Procopio: Nel 30% dei pazienti non e' aggressivo, basta sorvegliarli
(DIRE - Notiziario settimanale Sanita') Roma, 8 giu. - Circa 40.000 nuovi casi all'anno in Italia, con una mortalita' che si avvicina al 25%: questa la dimensione della presenza del tumore alla prostata, la piu' diffusa forma tumorale nella popolazione maschile. Ma durante il meeting dell'American Society of Clinical Oncology, a Chicago, e' stato precisato che il 30% di questi pazienti potrebbe essere semplicemente sorvegliato dagli specialisti, in quanto portatori della malattia senza evoluzione, in una fase che i clinici definiscono "indolente".
È quanto comunicato a Chicago da Giuseppe Procopio, responsabile del servizio di Oncologia medica genitourinaria all'Istituto nazionale dei Tumori: "Oggi il primo obiettivo per lo specialista e' comprendere se il tumore identificato si presenta in una forma indolente oppure aggressiva: nel primo caso, infatti, un approccio di sorveglianza attiva, connotata da grande attenzione clinica, potrebbe evitare terapie inutili ed interventi chirurgici invasivi". Si stima che circa 10.000 pazienti nel nostro Paese potrebbero cosi' vivere in uno stato di sorveglianza, in quanto la loro forma tumorale potrebbe non aver bisogno di alcun ulteriore significativo intervento terapeutico.
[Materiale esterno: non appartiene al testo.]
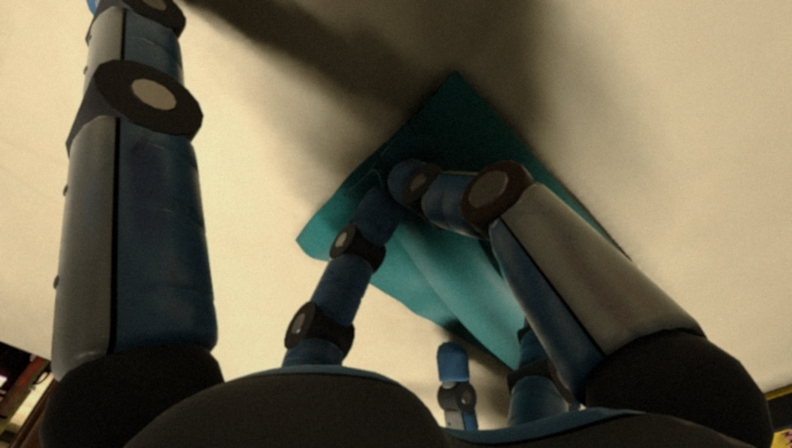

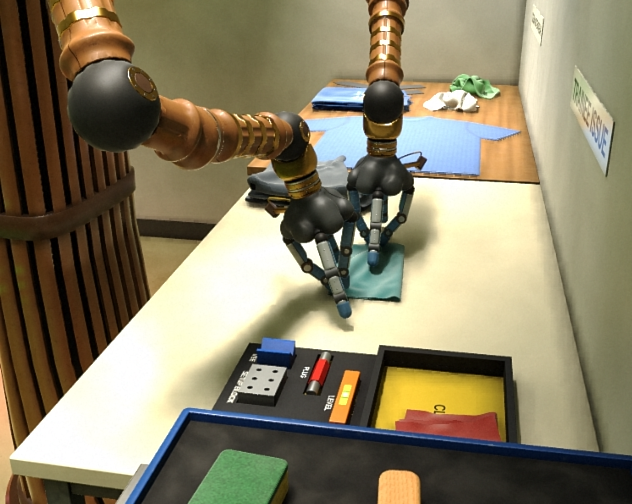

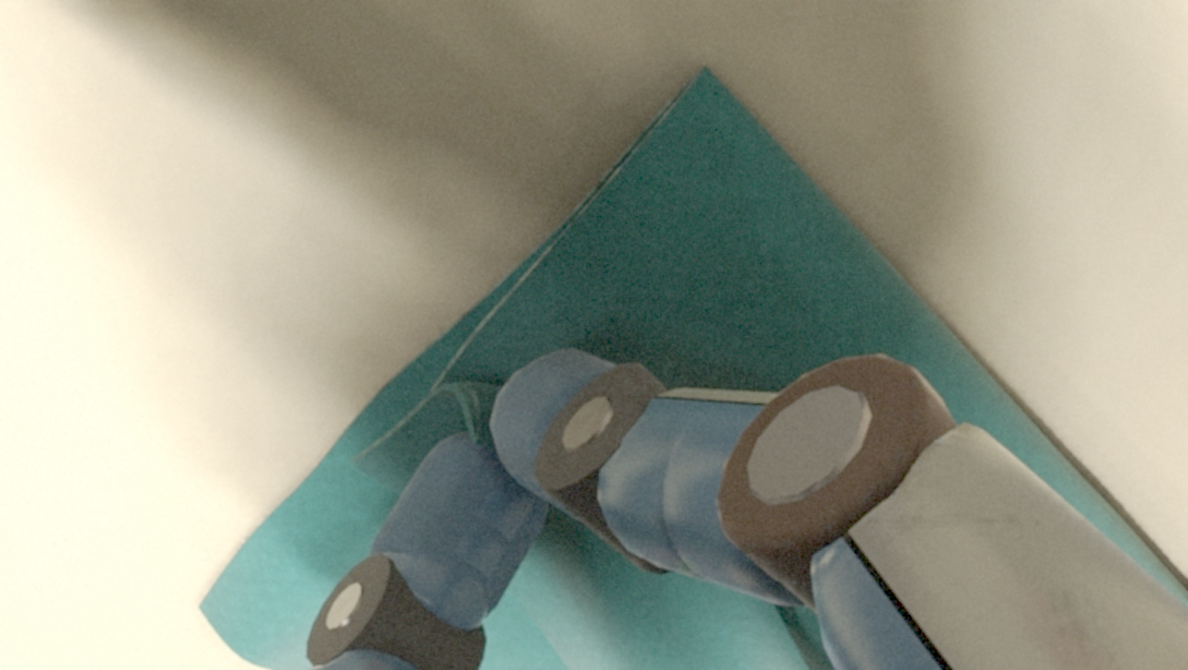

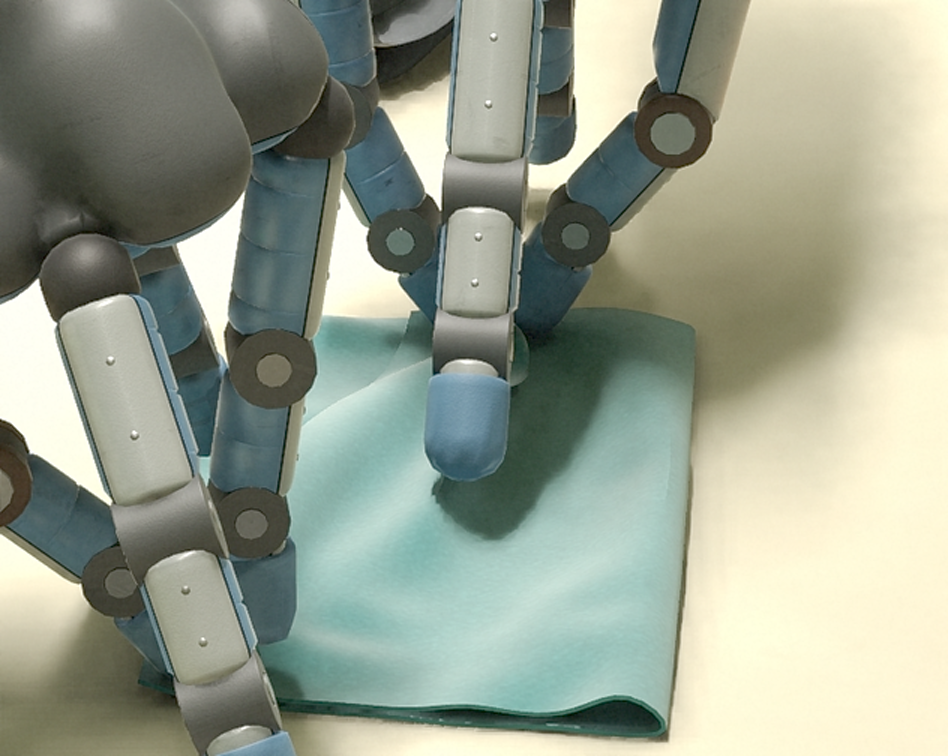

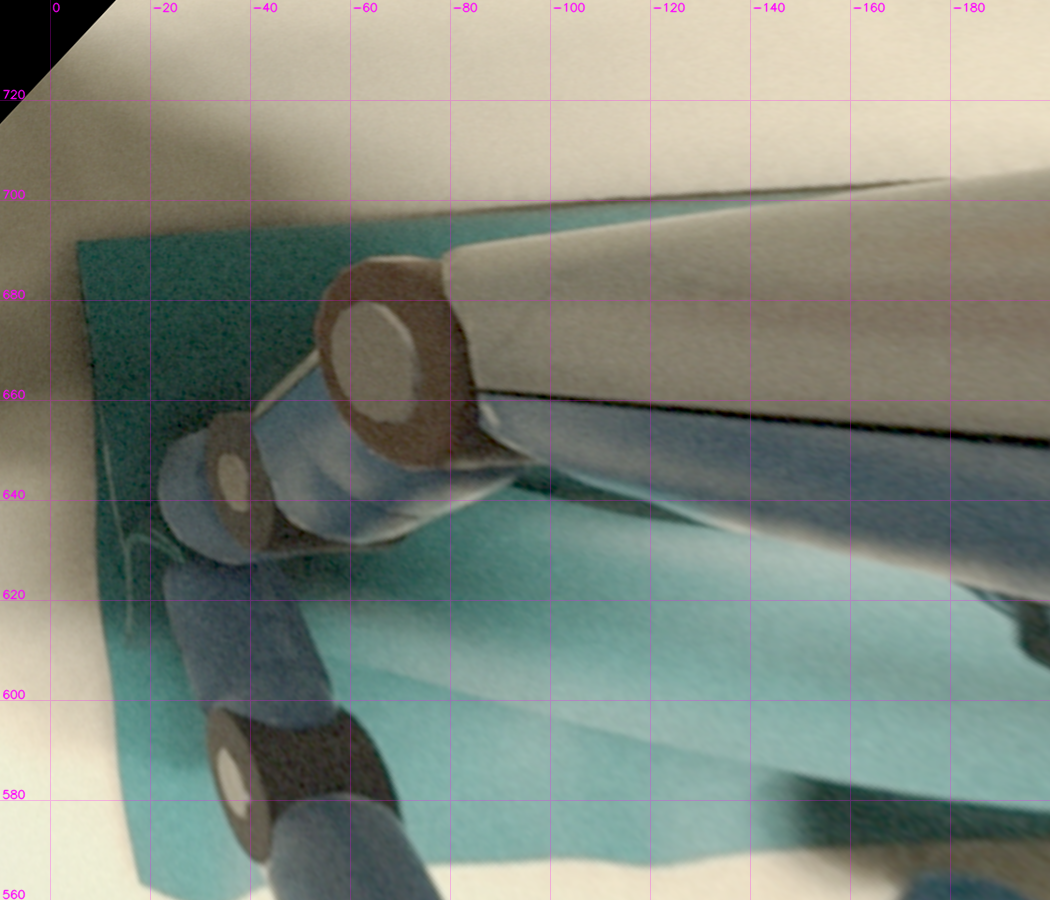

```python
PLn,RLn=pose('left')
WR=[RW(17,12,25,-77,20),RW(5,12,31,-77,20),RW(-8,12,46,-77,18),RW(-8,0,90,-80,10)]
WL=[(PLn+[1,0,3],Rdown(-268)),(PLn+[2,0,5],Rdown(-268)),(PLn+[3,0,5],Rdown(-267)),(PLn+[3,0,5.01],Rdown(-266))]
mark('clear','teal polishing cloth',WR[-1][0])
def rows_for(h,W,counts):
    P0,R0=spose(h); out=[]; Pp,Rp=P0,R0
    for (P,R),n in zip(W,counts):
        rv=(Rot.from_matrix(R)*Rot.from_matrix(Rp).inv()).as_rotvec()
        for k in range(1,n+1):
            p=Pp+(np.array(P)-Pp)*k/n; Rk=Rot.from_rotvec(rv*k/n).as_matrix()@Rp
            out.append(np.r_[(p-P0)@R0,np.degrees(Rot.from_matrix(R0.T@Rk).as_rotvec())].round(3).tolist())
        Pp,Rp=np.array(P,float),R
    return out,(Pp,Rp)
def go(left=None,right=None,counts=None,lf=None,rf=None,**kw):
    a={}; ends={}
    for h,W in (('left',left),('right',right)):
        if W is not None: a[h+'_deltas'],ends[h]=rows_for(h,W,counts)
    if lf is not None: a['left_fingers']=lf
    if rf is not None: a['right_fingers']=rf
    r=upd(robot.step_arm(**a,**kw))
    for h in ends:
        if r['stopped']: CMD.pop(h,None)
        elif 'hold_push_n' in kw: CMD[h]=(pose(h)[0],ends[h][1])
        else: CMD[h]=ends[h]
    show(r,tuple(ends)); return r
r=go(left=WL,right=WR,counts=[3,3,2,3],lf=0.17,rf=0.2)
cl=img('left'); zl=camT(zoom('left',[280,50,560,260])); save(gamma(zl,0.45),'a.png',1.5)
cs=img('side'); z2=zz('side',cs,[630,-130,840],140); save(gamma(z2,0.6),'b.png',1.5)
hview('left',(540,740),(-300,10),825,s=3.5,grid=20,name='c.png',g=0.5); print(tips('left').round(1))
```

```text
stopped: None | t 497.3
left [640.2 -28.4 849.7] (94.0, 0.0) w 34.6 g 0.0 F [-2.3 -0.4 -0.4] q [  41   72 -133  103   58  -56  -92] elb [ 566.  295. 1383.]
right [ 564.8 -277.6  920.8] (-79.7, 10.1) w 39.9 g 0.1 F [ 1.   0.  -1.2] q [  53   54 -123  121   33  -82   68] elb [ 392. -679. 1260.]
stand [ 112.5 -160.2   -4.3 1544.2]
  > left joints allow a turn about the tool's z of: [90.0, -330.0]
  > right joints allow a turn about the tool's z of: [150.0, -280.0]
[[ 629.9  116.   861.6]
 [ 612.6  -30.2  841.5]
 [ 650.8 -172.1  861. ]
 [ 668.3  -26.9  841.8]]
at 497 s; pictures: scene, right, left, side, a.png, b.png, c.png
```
Ma purtroppo non tutte le forme sono "indolenti": per quanto riguarda le forme tumorali aggressive, Procopio ha presentato i dati di 'real world evidence', analisi che riguardano cioe' studi effettuati sulla popolazione reale, offrendo speranze di qualita' dell'esistenza a chi quotidianamente convive con questa malattia, quella 'popolazione reale' di pazienti fatta di vita quotidiana, di problematiche di guarigione e di difficolta' nella relazione con gli altri.
Spesso il paziente con tumore metastatico resistente presenta numerose comorbidita', problematiche cardiovascolari e obesita': proprio su questo paziente "reale" Giuseppe Procopio ha presentato dati importanti in termini di miglioramento delle condizioni di vita. Merito delle nuove terapie ormonali, di cui il primo farmaco in Italia e' stato abiraterone: "La pratica clinica non solo valida l'efficacia della terapia con abiraterone", ha precisato l'oncologo dell'Istituto nazionale dei tumori, "ma lo fa anche indipendentemente dalle caratteristiche complesse dell'uomo che la segue, ovvero l'uomo medio del mondo reale che spesso presenta comorbidita' cardiovascolari, problematiche ossee, problemi neurologici come dolore, fatica e depressione. I dati emersi dai nostri studi mostrano come la terapia con abiraterone non solo mantenga la sua efficacia nonostante la presenza di problematiche stabili, ma presenti anche un profilo migliore proprio per la qualita' della vita dell'uomo in cura".
Le analisi sono state effettuate sulle comorbidita' di diverse tipologie di paziente: paziente cardiopatico, paziente con implicazioni cognitive e paziente con patologie ossee. I risultati hanno mostrato come gli uomini in cura con abiraterone abbiano meno probabilita' di incorrere in peggioramenti cognitivi, depressioni, peggioramenti delle condizioni cardiovascolari, o di manifestare eventi scheletrici negativi.
Per Giuseppe Procopio si tratta di confortanti risultati terapeutici, in quanto "il miglioramento delle condizioni di qualita' della vita rappresenta un valore assoluto per il paziente e per le persone a lui piu' vicine".